Stakeholder consultation
Cefic pleas for ‘further consultation with all stakeholders to ensure that the scheme can effectively tackle pollutants that cause concerns while remaining feasible to implement and enforce’. In a clear, detailed, proposal for design principles of an EPR scheme for water pollution it advocated an actionable list of substances for the pollutants found in the Urban Wastewater Treatment Directive similar to the existing lists in Groundwater and Environmental Quality Standards Directives Annexes I.
Too many substances
Cefic also warned of overwhelming the EPR scheme with thousands of defined ´micro-pollutants´. “The current Commission proposal for UWWTD the proposed definition of micro-pollutant is not fit for purpose and not actionable since it embraces thousands of substances. According to the proposal, ‘micro-pollutant’ means a substance, including its breakdown products, that is usually present in the environment, and urban wastewaters in concentrations below milligrams per litre and which can be considered hazardous to human health or the environment based on … [many] … criteria. According to this proposed definition any substance classified for human health or environmental safety, regardless of the type of hazard or the toxicity/severity, would be considered in scope. It could potentially concern many thousands of substances.”
Supervision needed
Cefic also said that an EU Producer Responsibility Organisation (EU-PRO) should be established, similar to the one in charge of the waste management. “The purpose of this organisation would be to define the mandate and role of the local, national and regional EPR organisations and ensure the supervision and harmonised implementation of the EU methodology. Taking into account that waterways flow across borders, the collaboration across regional PROs is crucial.”

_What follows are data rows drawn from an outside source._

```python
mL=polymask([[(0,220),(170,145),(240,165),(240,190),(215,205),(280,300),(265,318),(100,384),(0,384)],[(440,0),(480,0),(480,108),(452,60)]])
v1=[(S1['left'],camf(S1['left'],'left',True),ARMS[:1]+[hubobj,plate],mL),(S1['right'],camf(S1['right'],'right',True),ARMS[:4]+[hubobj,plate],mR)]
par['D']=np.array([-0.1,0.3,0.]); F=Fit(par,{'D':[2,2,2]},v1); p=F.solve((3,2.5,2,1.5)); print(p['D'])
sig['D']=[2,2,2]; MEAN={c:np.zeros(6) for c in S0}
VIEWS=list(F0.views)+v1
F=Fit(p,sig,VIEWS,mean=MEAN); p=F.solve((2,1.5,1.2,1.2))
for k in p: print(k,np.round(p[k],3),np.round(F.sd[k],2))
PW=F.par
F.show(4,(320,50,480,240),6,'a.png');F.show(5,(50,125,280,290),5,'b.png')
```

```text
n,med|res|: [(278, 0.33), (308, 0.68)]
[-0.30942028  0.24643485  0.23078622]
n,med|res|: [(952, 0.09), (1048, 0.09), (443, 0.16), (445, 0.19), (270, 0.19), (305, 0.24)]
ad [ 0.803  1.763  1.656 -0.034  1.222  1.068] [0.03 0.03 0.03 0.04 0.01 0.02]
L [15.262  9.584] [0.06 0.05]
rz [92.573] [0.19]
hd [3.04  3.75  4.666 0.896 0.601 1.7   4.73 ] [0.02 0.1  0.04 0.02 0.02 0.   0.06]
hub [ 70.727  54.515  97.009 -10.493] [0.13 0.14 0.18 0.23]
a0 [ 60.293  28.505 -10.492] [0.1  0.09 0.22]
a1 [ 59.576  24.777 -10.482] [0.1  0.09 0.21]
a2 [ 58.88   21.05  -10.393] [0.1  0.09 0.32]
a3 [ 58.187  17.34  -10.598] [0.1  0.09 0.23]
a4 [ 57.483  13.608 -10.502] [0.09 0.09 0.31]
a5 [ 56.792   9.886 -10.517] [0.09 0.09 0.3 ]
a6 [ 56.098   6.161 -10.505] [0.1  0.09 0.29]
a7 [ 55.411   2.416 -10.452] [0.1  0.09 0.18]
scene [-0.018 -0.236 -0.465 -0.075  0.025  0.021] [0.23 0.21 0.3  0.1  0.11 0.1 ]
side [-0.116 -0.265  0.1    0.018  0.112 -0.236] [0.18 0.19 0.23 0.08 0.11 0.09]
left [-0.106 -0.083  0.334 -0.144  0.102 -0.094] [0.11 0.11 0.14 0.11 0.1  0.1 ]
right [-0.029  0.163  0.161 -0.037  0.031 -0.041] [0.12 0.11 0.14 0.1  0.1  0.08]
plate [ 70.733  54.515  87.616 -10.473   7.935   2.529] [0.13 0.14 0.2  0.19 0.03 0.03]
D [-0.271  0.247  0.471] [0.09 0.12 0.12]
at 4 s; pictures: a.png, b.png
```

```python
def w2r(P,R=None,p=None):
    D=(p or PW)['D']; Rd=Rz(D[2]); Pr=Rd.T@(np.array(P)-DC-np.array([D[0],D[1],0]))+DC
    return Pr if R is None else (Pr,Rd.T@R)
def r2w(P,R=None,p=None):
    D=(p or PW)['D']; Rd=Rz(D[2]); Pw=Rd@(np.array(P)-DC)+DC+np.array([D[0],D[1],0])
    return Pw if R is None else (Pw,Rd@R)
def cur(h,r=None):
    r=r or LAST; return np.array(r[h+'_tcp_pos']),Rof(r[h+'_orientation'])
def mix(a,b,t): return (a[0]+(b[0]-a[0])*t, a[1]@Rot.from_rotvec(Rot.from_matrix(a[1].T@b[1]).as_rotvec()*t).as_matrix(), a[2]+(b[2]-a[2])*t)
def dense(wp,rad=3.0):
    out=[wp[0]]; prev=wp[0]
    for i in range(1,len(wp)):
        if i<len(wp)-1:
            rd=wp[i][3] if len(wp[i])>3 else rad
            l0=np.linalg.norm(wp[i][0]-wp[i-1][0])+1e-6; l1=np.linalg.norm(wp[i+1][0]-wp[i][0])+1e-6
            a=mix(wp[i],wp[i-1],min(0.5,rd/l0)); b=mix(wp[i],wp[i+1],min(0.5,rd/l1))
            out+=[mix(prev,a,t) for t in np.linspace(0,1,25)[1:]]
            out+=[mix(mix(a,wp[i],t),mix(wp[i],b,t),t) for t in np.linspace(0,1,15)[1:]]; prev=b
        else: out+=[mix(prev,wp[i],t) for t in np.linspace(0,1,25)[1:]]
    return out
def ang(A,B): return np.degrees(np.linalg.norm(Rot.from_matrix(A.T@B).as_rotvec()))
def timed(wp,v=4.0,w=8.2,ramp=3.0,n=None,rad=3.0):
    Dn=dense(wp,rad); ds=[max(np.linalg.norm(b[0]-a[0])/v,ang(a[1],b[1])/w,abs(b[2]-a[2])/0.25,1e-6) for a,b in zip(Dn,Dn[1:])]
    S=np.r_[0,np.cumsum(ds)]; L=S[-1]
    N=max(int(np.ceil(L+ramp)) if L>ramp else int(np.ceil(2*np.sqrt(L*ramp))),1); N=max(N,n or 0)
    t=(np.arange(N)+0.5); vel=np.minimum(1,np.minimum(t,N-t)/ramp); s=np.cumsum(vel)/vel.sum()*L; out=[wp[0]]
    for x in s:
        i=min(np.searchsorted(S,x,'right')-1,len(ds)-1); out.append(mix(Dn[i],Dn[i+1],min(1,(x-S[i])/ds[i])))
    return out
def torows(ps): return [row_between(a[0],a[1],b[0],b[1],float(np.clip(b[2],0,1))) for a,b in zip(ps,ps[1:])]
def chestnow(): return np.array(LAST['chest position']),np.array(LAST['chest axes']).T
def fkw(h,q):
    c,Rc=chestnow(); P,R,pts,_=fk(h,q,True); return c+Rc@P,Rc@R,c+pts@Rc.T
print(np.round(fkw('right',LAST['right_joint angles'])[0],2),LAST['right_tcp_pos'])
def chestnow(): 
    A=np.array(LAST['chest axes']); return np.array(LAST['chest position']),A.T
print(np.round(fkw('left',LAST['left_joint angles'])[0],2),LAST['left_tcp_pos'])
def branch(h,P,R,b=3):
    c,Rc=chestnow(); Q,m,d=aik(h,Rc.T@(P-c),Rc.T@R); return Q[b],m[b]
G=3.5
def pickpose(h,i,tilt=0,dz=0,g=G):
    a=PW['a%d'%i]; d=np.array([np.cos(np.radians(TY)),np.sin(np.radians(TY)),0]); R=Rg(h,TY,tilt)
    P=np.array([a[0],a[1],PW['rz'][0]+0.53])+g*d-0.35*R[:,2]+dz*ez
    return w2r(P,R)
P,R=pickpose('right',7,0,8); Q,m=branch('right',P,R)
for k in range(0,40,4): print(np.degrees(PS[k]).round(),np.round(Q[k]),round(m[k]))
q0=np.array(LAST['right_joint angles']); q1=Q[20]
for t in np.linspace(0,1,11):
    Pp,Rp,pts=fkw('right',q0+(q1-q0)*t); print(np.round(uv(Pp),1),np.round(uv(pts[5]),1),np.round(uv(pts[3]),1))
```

Extended Producer Responsibility necessary
Associations of the German, Austrian, French, Polish, and Swedish local public waste water treatment sector have also spoken out against the proposed changes to the EPR extended producer responsibility. In a joint paper they said: ‘Environmental impacts and pollution must no longer remain free of charge for producers. It is time that (financial) responsibility is no longer shifted to citizens alone’. The paper added that the European Commission’s proposal for an extended producer responsibility ‘is a milestone in European water policy’.